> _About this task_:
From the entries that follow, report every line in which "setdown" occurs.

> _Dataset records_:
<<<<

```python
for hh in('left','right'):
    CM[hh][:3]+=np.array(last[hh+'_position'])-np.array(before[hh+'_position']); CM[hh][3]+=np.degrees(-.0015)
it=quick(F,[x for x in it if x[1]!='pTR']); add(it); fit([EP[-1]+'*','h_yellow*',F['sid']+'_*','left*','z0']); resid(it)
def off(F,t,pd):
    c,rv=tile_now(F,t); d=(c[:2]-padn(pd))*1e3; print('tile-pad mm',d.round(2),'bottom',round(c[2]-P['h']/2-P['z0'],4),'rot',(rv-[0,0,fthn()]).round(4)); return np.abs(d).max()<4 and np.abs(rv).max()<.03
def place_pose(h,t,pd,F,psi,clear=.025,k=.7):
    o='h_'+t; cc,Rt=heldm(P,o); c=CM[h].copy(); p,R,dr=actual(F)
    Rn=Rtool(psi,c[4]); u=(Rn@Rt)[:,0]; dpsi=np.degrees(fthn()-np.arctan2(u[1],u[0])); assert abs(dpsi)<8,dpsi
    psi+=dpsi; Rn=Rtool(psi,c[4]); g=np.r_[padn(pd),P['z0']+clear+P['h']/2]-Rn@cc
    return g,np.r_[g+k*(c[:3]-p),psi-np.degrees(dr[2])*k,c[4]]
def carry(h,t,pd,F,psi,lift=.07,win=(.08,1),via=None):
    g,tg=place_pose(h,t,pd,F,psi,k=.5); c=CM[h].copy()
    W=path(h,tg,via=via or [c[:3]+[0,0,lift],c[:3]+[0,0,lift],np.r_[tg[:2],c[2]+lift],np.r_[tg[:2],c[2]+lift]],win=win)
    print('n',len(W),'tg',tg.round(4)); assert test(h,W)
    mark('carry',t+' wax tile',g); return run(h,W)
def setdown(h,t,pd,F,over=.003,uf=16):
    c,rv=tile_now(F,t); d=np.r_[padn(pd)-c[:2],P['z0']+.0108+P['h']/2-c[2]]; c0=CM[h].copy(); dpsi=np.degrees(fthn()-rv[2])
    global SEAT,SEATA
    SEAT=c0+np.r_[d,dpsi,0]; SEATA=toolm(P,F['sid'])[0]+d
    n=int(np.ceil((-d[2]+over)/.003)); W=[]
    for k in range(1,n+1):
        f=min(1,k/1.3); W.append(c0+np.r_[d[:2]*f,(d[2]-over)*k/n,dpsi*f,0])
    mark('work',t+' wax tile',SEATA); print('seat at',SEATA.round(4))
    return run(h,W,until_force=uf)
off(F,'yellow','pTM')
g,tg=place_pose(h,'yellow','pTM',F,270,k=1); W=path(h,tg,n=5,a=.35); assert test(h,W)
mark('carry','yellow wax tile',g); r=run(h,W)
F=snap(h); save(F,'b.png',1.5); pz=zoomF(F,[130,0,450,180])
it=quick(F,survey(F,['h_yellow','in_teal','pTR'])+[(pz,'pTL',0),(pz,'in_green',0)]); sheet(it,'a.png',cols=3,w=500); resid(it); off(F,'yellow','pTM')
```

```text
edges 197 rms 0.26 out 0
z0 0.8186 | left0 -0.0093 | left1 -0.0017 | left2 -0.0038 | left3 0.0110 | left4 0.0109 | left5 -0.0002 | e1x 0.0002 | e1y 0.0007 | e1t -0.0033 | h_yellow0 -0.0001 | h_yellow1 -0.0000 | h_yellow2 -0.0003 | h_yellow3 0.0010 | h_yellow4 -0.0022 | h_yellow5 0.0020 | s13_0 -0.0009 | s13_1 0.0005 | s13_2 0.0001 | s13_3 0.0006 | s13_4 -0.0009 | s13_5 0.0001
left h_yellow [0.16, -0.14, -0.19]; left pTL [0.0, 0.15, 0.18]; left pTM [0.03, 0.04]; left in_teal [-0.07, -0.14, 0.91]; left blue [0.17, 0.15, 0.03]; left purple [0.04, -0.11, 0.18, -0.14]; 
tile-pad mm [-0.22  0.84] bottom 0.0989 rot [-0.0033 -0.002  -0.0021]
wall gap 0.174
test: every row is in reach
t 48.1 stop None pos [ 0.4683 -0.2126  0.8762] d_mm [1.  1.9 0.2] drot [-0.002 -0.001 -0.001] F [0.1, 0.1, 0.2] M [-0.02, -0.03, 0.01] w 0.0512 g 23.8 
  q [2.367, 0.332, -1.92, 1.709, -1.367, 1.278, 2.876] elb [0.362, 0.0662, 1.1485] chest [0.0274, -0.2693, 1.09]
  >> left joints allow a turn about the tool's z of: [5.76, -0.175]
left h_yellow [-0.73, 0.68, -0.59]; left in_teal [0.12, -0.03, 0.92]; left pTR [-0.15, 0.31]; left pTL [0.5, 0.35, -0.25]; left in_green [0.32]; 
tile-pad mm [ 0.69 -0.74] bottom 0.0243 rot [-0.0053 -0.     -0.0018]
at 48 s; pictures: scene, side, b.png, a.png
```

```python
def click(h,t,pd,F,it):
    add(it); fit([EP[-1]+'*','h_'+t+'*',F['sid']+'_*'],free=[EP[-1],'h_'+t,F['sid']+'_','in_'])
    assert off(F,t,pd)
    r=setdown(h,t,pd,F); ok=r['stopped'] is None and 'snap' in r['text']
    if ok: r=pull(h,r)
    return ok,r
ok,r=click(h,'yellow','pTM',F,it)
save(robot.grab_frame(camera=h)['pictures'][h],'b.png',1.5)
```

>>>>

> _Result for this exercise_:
def setdown(h,t,pd,F,over=.003,uf=16):
    r=setdown(h,t,pd,F); ok=r['stopped'] is None and 'snap' in r['text']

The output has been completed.